In short, Velocity is the best of jQuery, jQuery UI, and CSS transitions combined.

Further, from a convenience viewpoint, Velocity uses jQuery’s $.queue() method under the hood, and thus interoperates seamlessly with jQuery’s $.animate()$.fade(), and$.delay() functions. And, since Velocity’s syntax is identical to $.animate()‘s, none of your page’s code needs to change.
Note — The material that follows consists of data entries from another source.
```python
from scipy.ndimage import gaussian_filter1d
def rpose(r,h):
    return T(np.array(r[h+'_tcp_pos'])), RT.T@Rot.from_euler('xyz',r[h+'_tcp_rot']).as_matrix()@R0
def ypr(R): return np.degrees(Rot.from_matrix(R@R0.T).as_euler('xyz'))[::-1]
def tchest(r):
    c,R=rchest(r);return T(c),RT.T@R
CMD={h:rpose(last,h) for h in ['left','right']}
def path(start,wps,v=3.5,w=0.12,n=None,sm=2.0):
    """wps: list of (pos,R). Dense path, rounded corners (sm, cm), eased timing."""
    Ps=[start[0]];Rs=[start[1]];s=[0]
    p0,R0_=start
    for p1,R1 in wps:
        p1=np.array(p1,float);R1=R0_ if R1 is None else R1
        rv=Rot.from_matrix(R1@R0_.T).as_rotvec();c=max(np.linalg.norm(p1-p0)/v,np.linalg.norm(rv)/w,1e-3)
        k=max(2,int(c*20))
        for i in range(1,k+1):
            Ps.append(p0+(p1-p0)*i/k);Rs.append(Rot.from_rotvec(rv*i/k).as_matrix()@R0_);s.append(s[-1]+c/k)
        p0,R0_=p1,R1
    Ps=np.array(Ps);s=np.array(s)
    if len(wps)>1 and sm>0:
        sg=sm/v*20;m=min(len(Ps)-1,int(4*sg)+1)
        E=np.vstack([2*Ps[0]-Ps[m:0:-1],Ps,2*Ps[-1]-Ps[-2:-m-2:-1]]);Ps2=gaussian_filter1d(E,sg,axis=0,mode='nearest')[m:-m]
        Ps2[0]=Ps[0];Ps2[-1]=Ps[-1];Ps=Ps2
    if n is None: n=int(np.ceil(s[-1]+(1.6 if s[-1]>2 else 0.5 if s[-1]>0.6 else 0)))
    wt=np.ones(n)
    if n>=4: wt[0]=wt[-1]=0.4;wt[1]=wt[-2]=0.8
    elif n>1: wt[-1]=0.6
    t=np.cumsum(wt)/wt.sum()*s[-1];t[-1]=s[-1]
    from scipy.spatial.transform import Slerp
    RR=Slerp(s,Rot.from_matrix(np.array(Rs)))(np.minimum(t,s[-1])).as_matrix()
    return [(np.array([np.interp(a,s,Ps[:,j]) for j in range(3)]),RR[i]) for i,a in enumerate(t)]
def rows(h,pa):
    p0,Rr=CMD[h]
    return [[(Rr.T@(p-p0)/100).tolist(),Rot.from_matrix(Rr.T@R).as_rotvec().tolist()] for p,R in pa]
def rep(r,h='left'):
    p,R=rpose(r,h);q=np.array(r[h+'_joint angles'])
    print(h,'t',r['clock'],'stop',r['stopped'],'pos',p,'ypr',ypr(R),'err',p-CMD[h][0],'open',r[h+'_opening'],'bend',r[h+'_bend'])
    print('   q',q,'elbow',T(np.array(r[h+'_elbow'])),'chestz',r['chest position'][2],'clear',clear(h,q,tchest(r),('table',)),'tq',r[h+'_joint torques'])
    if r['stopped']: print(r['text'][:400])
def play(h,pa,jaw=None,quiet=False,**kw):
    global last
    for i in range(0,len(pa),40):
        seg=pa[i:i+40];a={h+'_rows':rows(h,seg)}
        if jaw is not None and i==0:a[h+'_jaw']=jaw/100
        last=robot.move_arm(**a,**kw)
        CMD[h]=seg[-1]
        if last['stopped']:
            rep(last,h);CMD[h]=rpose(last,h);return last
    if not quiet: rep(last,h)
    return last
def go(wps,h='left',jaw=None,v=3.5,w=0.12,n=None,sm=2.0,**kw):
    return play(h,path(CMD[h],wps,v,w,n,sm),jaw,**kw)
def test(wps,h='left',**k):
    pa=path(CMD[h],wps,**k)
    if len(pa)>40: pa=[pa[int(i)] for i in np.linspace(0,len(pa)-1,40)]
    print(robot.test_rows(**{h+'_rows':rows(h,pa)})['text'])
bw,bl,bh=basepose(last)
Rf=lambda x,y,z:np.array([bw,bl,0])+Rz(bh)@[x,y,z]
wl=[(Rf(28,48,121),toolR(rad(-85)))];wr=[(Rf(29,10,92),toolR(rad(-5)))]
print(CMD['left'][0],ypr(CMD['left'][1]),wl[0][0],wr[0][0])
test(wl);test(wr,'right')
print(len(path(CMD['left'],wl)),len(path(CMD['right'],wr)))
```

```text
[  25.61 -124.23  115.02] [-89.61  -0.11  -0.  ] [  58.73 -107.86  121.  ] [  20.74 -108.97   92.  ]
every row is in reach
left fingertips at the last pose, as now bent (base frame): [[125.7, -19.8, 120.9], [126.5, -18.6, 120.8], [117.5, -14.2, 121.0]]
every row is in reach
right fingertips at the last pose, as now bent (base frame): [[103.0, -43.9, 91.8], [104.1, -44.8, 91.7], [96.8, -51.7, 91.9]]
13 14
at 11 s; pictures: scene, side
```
Let’s take a quick look at Velocity.js. At a basic level, Velocity behaves identically to $.animate():

	/* Use Velocity to animate the element's top property over a duration of 2000ms. */
	.velocity({ top: "50%" }, 2000)
	/* Use a standard jQuery method to fade the element out once Velocity is done animating top. */

At its most advanced level, complex scrolling scenes with 3D animations can be created — with merely two simple lines of code:

	/* Scroll the browser to the top of this element over a duration of 1000ms. */
	.velocity("scroll", 1000)
	/* Then rotate the element around its Y axis by 360 degrees. */
	.velocity({ rotateY: "360deg" }, 1000);

Wrapping Up

Velocity’s goal is to remain a leader in DOM animation performance and convenience. This article has focused on the former. Head on over to VelocityJS.org to learn more about the latter.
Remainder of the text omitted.